Early in the week, I was pretty sure I was going to put a little outrage into the world via this newsletter.
My motives were various:
I felt genuinely outraged.
Expressing my outrage on Twitter resulted in significantly higher than normal engagement with, adding a number of new followers to my tally.
Stoking ire at a particular person or group that other people also feel ire towards is probably the most straightforward and quickest way to build up an audience here on Substack, something I should be actively trying to do.
But after seeing some of the additional outrage I stoked with my outrage, and gaining some distance from my initial outrage, I decided rather than being outraged on the page, I would instead write about outrage and see what I might figure out for myself.
The Source of my Outrage
My initial ire was raised by an article by Brown University economist Emily Oster in The Atlantic declaring the need for a “pandemic amnesty” about decisions made during the height of the pandemic when information and knowledge was limited. In general, this sounds good and right to me. In order to move forward it does not help to endlessly litigate parts of the past you can do nothing about. I was irked, however, by Oster’s framing of those who had been (and continue to be) critical of her insistence that it was safe to reopen all schools to in-person learning as early as Fall 2020 as one of the groups that needs to be forgiven, probably because this is a group I belong to.
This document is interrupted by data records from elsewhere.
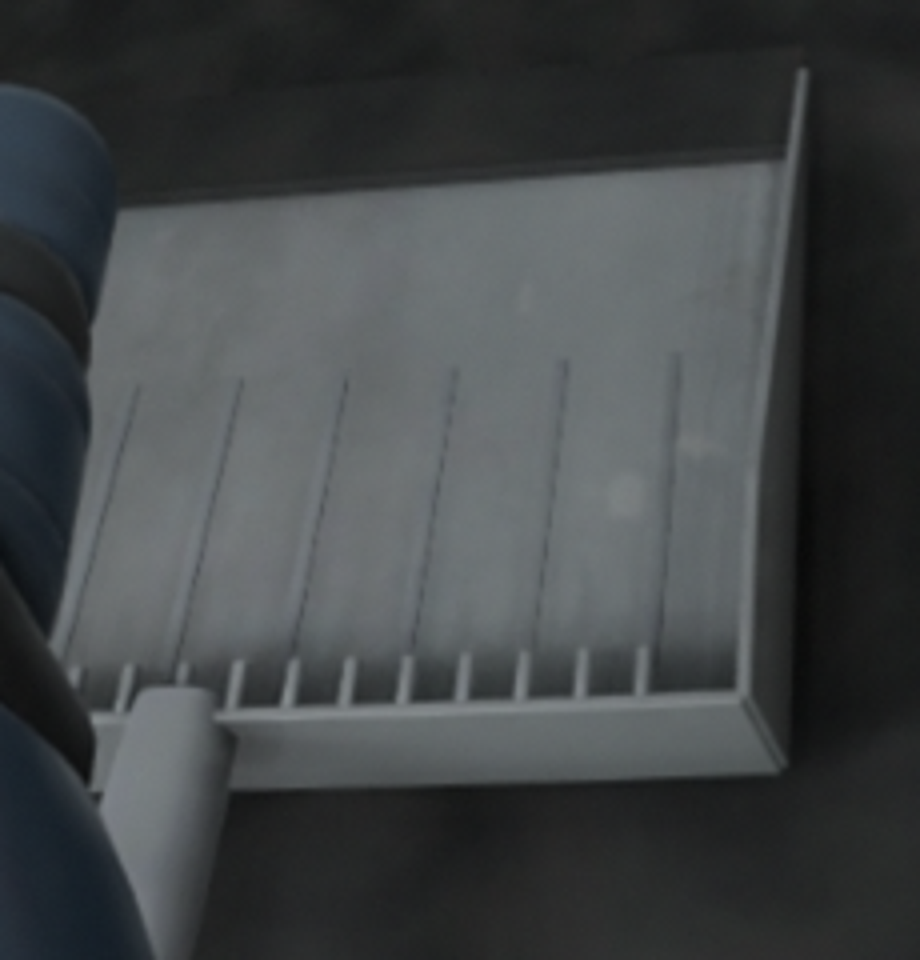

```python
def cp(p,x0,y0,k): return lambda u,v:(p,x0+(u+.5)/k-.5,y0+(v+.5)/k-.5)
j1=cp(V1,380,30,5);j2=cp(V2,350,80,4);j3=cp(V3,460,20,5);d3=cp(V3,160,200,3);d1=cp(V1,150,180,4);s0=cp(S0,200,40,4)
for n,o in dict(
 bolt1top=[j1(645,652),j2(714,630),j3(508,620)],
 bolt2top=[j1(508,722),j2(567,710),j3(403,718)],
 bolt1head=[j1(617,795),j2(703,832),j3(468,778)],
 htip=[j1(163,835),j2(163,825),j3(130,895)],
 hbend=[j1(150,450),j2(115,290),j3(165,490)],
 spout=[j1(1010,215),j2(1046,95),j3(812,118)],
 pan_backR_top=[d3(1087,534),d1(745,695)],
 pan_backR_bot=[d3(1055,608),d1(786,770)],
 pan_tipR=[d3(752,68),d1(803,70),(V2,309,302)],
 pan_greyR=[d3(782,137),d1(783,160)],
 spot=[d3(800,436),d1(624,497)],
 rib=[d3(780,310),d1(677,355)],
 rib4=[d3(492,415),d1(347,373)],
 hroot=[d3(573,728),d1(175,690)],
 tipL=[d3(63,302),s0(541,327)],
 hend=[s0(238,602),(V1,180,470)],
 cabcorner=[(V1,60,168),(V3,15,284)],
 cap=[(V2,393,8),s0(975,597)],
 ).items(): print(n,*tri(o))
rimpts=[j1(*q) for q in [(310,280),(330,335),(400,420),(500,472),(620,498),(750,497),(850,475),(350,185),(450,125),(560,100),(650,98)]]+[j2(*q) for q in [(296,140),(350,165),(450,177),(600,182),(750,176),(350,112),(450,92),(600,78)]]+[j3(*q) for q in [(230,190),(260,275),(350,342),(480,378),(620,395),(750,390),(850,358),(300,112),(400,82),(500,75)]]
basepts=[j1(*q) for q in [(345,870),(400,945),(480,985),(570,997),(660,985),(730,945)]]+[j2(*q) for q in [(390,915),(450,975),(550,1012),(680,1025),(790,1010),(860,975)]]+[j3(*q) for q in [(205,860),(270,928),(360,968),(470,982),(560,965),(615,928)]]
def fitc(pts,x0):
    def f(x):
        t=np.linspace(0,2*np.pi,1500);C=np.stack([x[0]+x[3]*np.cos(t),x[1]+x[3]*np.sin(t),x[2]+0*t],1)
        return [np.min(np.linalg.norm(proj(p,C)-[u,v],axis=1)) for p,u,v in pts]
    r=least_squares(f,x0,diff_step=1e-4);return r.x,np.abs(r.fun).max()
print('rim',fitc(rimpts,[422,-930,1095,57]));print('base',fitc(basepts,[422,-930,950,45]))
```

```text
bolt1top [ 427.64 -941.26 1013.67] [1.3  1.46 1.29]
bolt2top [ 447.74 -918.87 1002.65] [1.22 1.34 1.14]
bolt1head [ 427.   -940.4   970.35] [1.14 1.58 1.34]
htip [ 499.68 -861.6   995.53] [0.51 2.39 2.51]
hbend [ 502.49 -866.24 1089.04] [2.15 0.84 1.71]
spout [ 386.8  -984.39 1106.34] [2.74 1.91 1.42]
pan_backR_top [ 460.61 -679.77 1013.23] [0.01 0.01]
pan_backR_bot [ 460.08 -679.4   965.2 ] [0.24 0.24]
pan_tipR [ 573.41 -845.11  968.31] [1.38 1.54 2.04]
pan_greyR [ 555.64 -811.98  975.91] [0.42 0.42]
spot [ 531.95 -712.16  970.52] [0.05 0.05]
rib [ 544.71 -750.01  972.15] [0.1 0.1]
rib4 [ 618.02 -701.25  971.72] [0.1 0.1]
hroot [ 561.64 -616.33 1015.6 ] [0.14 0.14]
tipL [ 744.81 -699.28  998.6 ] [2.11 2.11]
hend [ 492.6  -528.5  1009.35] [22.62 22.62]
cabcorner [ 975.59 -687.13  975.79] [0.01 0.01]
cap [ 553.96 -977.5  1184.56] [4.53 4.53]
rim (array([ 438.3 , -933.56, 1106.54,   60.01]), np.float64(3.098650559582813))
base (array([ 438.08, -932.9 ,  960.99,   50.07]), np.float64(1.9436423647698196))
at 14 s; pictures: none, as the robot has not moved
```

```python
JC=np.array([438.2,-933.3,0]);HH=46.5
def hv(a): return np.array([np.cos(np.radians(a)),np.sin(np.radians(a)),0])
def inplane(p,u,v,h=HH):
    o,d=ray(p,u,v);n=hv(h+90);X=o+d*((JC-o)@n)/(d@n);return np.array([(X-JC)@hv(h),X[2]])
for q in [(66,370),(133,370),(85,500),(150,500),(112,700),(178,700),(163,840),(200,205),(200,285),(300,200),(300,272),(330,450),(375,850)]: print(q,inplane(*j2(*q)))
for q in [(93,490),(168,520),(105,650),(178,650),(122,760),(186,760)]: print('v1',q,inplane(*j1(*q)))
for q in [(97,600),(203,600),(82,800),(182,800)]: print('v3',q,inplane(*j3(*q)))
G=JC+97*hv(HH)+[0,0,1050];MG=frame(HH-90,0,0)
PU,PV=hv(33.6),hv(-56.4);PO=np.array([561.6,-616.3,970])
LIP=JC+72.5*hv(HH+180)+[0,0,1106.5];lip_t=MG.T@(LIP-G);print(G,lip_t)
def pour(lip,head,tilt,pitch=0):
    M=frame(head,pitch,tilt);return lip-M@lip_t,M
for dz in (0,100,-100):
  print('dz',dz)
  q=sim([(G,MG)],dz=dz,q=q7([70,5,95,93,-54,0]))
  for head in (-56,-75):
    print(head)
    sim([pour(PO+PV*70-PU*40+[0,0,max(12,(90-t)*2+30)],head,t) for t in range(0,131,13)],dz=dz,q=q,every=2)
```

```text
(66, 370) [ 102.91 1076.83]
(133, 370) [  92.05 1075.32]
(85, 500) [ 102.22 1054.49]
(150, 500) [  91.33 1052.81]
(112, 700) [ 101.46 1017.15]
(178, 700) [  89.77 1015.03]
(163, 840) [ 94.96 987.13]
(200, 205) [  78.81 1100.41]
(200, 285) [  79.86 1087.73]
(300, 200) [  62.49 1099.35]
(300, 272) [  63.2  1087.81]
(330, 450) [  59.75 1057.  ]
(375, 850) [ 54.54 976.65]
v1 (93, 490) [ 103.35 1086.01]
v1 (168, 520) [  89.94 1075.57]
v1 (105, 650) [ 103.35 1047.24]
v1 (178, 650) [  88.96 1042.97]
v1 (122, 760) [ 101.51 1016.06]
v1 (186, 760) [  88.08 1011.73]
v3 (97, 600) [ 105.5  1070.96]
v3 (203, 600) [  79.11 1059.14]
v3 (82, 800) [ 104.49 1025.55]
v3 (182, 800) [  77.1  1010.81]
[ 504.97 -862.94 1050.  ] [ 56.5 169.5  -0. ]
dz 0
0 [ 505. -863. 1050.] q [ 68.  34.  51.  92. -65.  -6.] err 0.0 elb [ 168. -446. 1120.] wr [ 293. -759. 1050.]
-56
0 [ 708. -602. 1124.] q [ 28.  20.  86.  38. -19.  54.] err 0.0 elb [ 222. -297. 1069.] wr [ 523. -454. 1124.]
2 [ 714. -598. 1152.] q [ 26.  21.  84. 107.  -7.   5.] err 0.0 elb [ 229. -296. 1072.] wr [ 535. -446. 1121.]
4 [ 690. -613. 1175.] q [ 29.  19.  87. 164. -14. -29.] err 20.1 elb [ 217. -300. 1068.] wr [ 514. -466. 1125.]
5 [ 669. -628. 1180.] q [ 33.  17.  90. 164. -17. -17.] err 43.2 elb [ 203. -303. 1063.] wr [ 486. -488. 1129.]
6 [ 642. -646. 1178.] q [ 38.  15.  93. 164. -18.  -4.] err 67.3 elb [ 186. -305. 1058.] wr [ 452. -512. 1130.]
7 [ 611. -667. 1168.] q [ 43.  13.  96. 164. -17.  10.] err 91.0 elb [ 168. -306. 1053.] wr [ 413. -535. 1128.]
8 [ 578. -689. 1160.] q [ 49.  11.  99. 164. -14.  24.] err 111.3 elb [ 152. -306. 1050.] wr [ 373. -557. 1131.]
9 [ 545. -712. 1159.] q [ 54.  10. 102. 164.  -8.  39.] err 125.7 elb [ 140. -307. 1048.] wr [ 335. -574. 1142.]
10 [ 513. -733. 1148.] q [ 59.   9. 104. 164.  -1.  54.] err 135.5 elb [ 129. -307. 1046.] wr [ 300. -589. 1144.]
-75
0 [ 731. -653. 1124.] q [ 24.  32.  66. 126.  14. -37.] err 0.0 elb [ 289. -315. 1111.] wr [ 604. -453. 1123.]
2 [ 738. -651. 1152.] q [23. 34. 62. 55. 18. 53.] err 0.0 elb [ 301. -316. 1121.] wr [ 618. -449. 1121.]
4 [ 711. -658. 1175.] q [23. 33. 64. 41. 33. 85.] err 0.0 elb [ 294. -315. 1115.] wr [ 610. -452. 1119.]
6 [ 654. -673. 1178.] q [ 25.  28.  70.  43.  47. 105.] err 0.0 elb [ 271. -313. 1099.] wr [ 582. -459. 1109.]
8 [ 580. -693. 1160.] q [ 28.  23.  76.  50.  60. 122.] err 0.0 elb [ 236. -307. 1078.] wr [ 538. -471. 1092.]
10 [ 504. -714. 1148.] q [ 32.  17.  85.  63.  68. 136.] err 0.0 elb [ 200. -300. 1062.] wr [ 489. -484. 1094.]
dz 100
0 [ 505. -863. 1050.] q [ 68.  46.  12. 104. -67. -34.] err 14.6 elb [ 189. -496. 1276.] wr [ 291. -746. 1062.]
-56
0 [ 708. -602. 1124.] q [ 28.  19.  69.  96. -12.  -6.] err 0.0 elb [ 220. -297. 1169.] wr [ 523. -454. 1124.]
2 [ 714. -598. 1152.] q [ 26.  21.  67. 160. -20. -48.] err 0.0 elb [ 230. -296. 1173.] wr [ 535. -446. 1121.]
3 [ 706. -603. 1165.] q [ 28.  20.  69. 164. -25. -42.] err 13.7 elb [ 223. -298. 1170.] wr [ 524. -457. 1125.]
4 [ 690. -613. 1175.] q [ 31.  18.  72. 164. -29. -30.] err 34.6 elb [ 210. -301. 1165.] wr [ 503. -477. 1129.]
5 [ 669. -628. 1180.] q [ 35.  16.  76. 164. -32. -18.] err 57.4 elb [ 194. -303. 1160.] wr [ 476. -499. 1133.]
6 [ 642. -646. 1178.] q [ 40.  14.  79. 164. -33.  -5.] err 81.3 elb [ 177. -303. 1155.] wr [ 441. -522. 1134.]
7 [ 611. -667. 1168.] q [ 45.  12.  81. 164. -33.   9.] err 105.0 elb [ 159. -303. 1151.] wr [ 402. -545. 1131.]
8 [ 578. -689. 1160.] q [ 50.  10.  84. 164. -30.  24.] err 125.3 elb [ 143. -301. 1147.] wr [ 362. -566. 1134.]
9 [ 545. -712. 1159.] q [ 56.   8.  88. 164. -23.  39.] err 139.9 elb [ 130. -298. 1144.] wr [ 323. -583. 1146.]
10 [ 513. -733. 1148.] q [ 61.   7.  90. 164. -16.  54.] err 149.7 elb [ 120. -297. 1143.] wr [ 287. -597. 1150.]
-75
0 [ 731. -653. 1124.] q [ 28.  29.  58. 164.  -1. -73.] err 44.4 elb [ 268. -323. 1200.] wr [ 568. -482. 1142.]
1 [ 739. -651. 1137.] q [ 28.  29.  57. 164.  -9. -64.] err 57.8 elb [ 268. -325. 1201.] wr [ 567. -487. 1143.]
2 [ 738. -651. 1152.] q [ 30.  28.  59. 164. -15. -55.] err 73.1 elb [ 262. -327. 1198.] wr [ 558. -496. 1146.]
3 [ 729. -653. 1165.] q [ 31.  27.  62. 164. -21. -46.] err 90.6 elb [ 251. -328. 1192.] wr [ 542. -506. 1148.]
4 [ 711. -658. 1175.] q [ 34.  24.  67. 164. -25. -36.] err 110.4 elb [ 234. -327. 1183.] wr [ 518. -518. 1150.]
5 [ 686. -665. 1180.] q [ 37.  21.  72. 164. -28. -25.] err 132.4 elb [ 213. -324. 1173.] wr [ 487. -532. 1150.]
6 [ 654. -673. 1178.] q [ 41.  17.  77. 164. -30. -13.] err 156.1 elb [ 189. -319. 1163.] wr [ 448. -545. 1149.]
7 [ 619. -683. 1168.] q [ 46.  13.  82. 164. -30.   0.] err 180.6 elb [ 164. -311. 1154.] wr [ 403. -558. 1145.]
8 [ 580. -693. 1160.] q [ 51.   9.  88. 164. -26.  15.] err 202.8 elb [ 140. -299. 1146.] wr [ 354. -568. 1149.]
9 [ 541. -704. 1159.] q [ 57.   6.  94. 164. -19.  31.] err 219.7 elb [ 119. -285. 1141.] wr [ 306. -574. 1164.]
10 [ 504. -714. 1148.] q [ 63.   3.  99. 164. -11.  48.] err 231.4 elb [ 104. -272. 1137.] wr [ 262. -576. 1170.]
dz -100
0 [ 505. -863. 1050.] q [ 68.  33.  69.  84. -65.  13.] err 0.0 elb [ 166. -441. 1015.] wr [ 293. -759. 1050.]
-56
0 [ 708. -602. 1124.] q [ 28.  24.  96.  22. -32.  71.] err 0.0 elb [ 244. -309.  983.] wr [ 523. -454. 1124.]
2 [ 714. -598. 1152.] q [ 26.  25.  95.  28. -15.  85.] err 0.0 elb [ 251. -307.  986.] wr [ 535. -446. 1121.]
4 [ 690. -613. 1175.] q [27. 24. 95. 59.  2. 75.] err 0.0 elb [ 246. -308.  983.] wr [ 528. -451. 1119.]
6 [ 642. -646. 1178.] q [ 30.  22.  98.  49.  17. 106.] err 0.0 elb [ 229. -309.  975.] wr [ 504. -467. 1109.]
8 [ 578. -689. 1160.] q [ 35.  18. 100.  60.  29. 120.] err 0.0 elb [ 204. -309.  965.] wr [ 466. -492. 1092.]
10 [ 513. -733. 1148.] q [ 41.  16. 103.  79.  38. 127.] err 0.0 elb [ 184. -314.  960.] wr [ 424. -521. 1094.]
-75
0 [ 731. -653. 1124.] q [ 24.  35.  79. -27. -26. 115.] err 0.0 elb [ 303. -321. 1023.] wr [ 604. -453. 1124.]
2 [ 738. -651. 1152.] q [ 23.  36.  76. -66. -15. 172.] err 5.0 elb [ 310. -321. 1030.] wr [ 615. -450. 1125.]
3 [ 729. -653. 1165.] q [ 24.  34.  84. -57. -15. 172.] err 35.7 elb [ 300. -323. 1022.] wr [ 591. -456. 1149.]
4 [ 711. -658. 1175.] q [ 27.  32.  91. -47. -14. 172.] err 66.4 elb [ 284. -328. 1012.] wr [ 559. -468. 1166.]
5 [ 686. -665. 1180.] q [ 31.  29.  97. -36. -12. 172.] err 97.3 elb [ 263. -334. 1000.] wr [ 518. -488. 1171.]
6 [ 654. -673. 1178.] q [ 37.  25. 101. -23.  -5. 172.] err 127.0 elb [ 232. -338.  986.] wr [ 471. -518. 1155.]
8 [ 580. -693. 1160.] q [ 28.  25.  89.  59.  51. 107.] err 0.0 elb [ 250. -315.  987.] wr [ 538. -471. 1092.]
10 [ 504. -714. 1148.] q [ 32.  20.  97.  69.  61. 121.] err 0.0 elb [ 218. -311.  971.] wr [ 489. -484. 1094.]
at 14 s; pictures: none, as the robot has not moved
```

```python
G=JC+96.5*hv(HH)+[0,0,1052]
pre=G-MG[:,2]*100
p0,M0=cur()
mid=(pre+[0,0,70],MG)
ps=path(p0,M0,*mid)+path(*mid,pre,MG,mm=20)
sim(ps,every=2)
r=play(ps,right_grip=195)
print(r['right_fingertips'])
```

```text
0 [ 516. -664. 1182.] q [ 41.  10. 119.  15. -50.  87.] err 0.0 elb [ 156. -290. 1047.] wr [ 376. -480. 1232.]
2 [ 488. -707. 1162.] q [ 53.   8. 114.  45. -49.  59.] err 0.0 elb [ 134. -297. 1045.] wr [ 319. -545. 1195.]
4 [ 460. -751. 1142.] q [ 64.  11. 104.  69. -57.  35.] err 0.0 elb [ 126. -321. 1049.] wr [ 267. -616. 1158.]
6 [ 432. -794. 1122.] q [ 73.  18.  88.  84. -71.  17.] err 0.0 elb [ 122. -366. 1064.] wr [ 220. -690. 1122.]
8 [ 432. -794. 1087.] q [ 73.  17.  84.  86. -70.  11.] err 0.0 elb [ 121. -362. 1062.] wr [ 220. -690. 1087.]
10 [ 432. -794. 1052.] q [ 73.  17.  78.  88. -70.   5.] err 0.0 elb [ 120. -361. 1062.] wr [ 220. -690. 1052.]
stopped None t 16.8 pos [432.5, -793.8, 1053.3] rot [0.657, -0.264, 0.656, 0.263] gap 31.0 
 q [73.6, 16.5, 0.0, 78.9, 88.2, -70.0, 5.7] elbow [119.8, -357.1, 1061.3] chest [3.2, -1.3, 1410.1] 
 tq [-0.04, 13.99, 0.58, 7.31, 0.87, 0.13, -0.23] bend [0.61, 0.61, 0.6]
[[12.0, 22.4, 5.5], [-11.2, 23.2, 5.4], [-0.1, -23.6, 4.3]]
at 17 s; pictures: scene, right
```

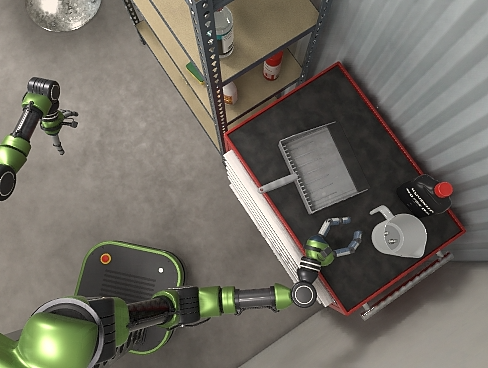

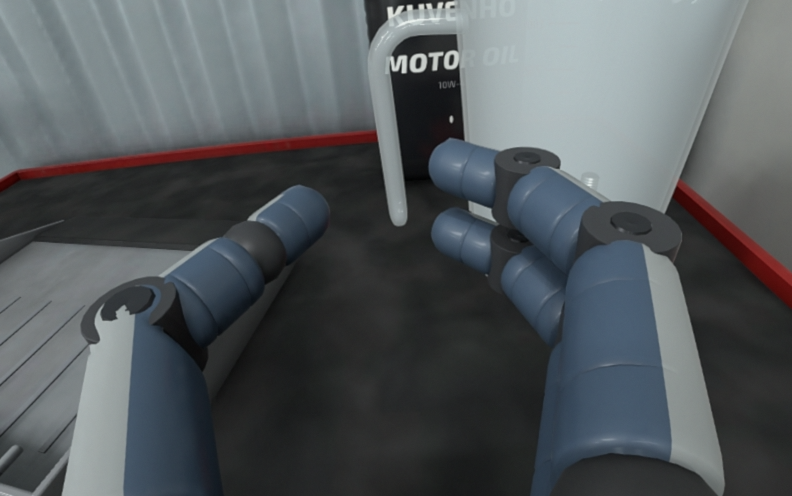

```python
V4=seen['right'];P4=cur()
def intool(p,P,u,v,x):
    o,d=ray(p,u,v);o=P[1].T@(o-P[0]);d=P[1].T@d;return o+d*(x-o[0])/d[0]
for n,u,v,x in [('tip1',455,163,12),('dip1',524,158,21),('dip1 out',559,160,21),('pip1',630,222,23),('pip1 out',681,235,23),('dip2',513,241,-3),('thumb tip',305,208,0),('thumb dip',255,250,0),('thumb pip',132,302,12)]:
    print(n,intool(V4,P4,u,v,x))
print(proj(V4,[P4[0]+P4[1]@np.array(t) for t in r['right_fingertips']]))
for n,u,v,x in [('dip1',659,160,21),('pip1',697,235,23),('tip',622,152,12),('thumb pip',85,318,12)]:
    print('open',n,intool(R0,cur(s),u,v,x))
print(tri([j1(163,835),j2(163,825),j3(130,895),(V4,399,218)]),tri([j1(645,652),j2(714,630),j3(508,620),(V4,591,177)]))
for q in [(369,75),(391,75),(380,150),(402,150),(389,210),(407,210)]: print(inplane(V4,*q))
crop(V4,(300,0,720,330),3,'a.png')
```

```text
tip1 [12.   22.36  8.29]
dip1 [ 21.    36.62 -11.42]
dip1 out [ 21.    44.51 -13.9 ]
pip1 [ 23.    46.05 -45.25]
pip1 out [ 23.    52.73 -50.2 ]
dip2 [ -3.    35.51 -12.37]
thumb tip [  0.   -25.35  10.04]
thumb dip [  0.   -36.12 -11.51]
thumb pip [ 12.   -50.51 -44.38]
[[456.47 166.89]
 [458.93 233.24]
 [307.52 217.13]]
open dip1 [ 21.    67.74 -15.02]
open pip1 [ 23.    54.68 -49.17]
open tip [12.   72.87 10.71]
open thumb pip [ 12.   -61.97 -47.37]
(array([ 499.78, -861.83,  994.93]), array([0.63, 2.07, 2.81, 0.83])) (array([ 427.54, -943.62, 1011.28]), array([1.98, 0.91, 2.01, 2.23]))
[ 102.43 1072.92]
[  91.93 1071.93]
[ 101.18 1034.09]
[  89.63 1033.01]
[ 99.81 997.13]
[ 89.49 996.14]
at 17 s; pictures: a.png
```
I was additionally irked because Oster confidently continues to insist greater declines in student scores on the National Assessment of Educational Progress (NAEP) exam were caused by greater durations of remote instruction. This is obviously a reasonable hypothesis, but there is no convincing evidence that it is true, despite much effort expended by Oster and others to demonstrate it. The NAEP is not constructed or administered in a way that allows for any such conclusions to be made. The available evidence suggests that there are simply too many different factors that disrupted student learning to pin specific or particular declines in scores on a single variable, like longer remote schooling.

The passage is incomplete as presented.